Indeed, in 2013, the entirety of the Taxpayer Advocate Service, Automated Collection Systems, and other core functions of the Service were furloughed. As the National Taxpayer Advocate noted in the 2015 Objectives Report to Congress, however, automated collections actions continued apace—but there were no human beings to call—either in TAS or ACS—to request relief from that automated collection. During the two-week shutdown period, there were 3,902 Social Security levies, 5,455 levies on financial accounts, 7,025 wage levies, and 4,099 Notices of Federal Tax Liens filed. If any of these actions presented the kind of economic hardship that I routinely see in my Clinic (e.g., inability to pay rent, utilities, or other necessary living expenses), there was simply no immediate recourse for these taxpayers.
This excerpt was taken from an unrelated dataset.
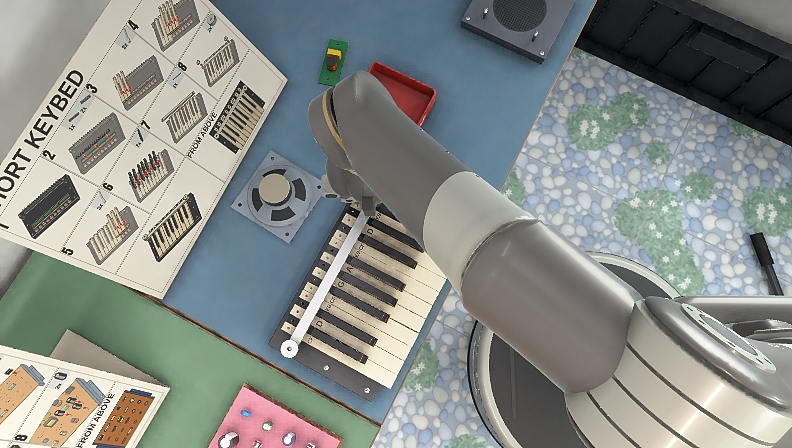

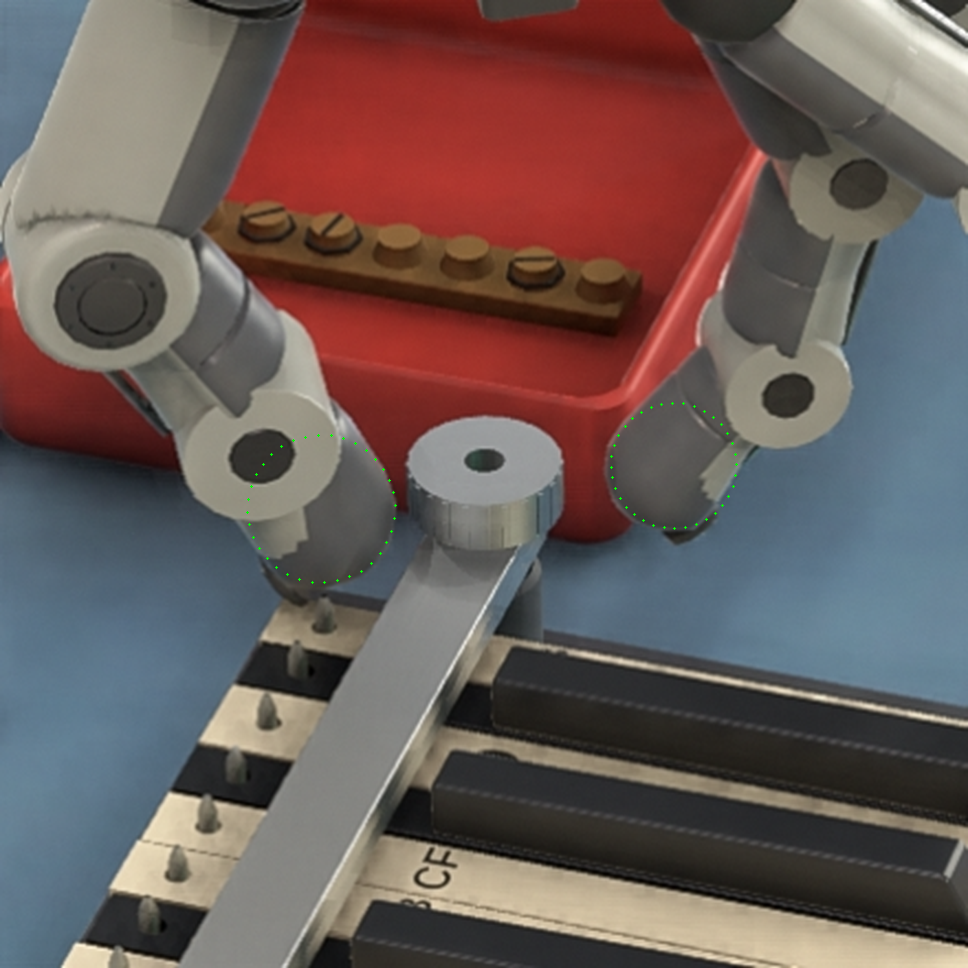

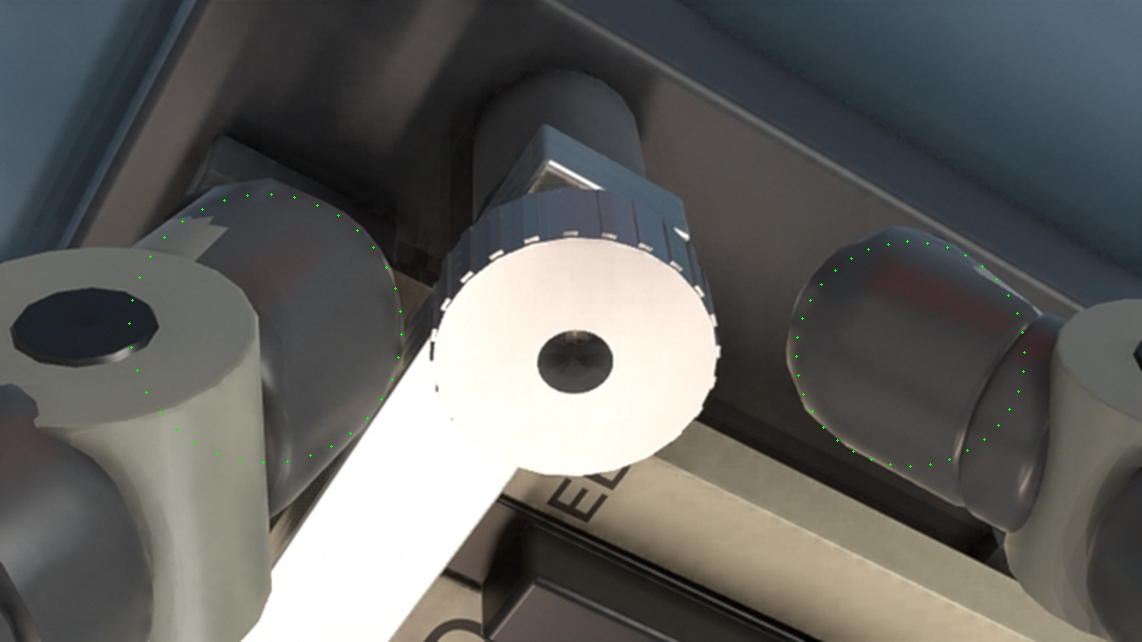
Given that, it’s probably a good idea to move quickly on cases where a levy can be proactively prevented—i.e., if a practitioner is sitting on a February 8 deadline to file a request for a Collection Due Process hearing (which would prevent a levy), it might be better to mail that request this week, rather than the deadline.

  1. Relatedly, it remains an open question whether the Commissioner has the authority to furlough the National Taxpayer Advocate or her staff. If not, this would certainly help with the problems identified above.